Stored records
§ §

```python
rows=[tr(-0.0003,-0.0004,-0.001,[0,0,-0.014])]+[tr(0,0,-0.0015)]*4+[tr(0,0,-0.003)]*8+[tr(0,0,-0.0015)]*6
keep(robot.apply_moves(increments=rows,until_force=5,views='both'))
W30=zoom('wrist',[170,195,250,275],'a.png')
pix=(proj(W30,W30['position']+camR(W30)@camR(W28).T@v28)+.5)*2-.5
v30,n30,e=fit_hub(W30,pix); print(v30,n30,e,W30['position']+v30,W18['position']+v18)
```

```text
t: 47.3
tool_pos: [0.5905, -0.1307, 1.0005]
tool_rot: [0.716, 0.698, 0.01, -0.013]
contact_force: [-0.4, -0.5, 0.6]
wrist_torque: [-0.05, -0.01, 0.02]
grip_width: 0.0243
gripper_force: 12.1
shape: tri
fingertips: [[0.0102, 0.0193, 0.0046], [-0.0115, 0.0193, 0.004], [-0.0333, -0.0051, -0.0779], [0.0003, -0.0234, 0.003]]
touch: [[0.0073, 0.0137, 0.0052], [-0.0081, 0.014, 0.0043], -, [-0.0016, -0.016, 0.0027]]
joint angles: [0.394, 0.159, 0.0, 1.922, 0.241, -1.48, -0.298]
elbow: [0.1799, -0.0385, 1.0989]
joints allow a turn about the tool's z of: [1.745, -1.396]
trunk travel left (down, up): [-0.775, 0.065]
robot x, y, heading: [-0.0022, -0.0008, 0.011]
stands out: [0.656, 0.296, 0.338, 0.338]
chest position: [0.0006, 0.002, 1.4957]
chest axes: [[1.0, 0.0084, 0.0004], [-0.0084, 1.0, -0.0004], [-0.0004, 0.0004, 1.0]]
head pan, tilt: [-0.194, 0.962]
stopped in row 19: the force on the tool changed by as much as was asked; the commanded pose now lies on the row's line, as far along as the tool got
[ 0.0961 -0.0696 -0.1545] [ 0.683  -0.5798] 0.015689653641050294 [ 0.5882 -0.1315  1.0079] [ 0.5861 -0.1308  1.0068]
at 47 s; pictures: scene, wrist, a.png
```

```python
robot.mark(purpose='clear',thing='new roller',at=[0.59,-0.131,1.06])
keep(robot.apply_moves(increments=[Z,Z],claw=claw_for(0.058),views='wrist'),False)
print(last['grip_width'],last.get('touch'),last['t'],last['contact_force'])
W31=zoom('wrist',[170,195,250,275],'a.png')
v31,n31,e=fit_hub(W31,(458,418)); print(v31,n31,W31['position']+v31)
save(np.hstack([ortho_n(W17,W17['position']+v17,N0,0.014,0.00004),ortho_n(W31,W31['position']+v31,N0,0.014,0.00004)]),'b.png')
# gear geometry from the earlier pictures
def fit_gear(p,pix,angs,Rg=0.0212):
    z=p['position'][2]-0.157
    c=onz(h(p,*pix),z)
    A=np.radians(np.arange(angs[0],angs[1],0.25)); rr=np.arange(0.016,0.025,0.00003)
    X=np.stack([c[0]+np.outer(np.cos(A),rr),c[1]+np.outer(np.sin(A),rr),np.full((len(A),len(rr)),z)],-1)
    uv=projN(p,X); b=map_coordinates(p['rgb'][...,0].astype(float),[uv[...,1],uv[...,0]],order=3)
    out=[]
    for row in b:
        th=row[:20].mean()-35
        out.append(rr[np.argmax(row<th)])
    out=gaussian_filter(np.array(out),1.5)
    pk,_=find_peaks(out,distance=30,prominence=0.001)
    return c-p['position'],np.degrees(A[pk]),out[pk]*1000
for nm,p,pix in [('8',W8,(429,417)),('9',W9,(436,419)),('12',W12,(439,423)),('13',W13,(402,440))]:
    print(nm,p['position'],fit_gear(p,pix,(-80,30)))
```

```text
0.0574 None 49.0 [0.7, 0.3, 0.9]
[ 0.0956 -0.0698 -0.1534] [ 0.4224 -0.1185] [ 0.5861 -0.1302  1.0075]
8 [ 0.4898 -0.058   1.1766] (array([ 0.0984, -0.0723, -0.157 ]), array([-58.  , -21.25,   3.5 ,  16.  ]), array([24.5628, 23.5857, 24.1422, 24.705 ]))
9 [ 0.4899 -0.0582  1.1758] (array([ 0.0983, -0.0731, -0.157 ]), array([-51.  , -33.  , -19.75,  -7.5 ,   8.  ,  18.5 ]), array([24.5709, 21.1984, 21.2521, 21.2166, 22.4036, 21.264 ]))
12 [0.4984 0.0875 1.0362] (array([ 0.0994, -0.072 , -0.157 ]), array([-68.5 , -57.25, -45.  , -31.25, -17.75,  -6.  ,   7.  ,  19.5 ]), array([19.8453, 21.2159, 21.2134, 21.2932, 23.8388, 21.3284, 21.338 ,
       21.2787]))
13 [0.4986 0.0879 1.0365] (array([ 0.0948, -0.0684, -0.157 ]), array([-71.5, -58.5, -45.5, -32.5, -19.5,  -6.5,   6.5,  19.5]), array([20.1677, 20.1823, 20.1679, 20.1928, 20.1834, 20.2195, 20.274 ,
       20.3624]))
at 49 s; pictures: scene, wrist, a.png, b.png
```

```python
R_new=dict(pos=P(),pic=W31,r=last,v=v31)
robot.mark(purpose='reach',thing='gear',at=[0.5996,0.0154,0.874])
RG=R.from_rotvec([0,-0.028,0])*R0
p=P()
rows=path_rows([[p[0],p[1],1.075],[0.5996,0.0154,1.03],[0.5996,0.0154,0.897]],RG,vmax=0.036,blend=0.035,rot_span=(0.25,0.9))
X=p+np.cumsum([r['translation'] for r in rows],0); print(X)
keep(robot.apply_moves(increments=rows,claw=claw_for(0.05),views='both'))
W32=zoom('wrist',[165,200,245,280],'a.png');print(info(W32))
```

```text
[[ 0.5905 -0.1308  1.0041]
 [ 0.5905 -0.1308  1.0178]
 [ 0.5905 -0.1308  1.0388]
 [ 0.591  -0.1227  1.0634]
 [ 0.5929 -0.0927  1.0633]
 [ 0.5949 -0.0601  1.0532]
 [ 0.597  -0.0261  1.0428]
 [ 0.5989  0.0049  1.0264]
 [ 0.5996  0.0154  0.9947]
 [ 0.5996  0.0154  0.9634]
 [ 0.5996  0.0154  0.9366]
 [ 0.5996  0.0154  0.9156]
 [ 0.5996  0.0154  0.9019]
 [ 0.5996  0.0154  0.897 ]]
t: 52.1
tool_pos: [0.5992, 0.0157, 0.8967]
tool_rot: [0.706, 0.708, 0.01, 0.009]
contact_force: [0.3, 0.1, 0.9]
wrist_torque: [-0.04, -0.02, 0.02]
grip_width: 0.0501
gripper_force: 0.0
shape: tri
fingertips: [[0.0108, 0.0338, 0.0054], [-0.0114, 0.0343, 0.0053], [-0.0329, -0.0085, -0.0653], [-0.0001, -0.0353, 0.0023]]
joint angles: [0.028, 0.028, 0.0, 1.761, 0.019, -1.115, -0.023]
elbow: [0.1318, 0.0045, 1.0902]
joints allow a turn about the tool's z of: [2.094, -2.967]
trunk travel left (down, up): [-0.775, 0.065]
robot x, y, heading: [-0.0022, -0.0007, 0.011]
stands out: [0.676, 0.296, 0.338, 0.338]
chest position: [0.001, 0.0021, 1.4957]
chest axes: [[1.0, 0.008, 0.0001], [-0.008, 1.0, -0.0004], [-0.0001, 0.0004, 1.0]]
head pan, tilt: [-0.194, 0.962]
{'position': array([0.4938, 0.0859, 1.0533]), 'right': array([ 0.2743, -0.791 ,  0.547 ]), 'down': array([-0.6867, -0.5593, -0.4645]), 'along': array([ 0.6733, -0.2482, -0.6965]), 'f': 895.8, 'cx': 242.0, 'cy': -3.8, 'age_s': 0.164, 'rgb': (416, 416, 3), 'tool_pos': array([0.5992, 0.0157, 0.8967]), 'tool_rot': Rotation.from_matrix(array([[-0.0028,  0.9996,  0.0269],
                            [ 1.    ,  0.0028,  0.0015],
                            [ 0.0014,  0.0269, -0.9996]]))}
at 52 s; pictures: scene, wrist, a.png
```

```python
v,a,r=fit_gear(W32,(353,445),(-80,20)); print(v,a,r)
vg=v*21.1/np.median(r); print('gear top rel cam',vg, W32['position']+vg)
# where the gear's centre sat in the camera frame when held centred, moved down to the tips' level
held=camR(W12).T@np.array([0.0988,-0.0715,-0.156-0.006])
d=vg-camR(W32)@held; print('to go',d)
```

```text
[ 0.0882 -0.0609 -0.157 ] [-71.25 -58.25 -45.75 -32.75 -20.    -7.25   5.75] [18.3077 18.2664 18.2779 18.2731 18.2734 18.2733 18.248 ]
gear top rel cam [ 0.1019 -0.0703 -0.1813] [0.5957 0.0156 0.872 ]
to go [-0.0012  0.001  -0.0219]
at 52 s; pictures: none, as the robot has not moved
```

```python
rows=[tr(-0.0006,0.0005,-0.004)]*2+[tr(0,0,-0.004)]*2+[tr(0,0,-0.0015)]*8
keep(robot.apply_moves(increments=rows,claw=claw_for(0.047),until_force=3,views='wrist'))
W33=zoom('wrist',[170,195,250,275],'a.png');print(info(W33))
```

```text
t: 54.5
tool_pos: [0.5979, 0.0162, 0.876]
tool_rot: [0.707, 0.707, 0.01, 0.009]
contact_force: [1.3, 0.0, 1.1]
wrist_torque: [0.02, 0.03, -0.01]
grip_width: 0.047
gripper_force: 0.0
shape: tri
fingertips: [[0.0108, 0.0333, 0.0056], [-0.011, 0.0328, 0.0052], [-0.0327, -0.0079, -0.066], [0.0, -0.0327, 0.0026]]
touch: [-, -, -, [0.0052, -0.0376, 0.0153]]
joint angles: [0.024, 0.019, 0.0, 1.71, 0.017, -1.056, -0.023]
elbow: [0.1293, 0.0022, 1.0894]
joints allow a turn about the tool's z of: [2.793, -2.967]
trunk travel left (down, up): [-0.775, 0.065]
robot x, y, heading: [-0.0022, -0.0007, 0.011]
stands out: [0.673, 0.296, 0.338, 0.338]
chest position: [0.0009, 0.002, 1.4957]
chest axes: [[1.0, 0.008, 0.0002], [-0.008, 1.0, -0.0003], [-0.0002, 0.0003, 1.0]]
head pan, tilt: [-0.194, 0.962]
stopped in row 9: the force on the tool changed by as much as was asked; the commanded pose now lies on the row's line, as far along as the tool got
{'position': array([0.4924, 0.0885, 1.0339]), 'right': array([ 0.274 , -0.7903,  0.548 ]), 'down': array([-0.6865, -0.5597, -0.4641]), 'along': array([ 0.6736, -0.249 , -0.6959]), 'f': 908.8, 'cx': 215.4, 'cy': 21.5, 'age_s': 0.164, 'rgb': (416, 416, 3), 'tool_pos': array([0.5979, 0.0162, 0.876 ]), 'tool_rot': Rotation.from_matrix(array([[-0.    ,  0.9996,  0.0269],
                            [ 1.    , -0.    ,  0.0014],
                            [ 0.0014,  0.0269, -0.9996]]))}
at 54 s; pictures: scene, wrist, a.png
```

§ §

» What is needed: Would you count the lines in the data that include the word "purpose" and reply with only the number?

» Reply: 2